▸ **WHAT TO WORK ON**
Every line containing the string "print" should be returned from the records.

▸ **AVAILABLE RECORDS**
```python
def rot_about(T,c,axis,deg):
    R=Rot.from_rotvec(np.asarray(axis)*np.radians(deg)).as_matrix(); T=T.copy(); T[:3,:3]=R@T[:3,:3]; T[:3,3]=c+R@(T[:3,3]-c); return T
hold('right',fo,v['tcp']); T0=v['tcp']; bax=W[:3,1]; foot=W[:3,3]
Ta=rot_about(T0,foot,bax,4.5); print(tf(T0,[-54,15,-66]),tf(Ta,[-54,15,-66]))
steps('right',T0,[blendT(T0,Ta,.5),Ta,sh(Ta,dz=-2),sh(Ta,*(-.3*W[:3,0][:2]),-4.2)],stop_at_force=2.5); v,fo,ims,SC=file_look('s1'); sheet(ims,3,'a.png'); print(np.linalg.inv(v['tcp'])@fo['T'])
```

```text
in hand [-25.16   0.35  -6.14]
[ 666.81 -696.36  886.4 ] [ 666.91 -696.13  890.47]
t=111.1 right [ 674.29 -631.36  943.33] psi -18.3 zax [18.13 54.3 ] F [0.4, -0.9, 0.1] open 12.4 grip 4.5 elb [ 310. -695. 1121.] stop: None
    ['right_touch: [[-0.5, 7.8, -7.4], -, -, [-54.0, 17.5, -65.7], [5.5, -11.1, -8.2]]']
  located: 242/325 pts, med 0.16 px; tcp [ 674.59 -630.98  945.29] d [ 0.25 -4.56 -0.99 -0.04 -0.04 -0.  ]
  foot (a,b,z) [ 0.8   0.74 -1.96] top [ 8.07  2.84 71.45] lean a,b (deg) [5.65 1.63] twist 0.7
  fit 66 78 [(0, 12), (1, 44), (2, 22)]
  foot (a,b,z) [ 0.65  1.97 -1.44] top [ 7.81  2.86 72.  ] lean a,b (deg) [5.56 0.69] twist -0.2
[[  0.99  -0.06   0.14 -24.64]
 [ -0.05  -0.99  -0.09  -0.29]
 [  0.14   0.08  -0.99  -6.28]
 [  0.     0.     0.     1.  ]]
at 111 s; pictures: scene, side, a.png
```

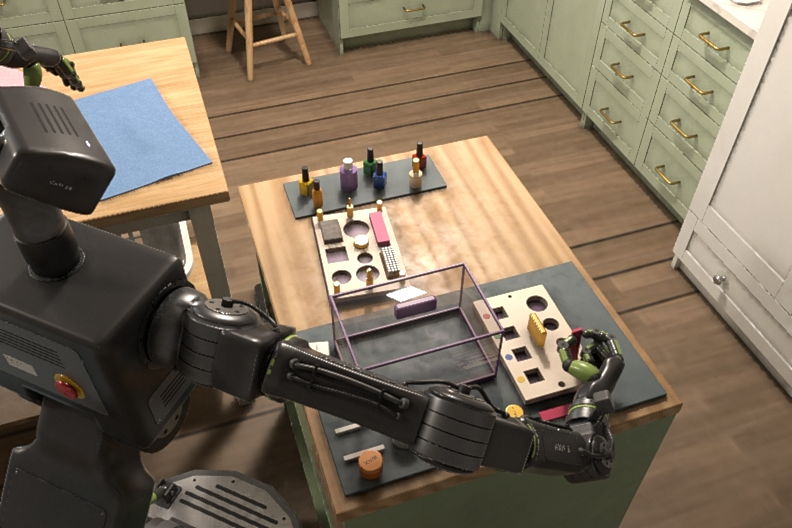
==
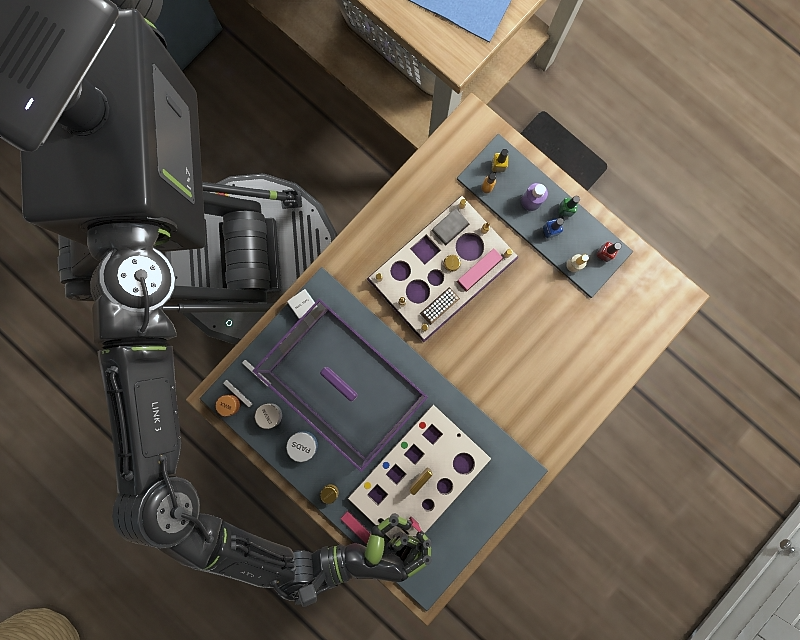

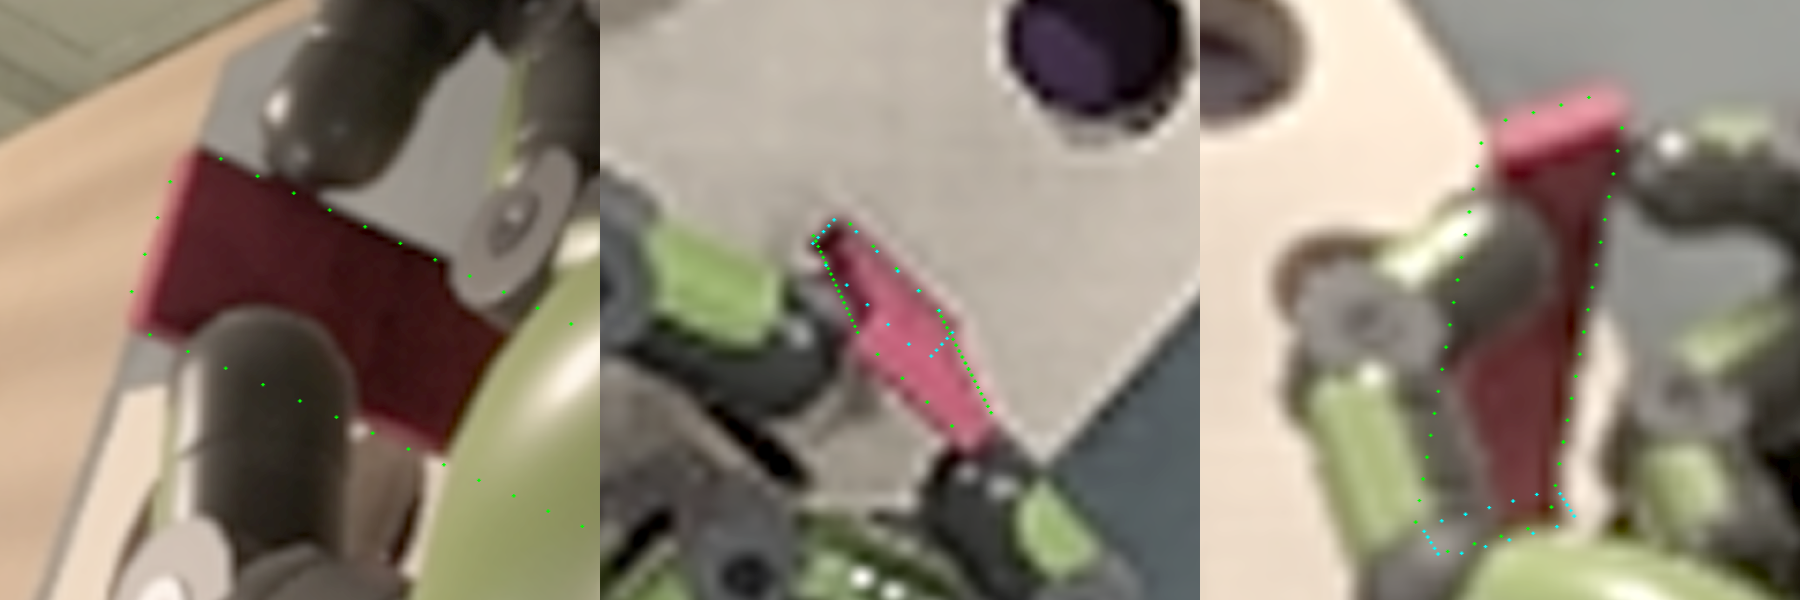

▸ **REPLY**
Ta=rot_about(T0,foot,bax,4.5); print(tf(T0,[-54,15,-66]),tf(Ta,[-54,15,-66]))
steps('right',T0,[blendT(T0,Ta,.5),Ta,sh(Ta,dz=-2),sh(Ta,*(-.3*W[:3,0][:2]),-4.2)],stop_at_force=2.5); v,fo,ims,SC=file_look('s1'); sheet(ims,3,'a.png'); print(np.linalg.inv(v['tcp'])@fo['T'])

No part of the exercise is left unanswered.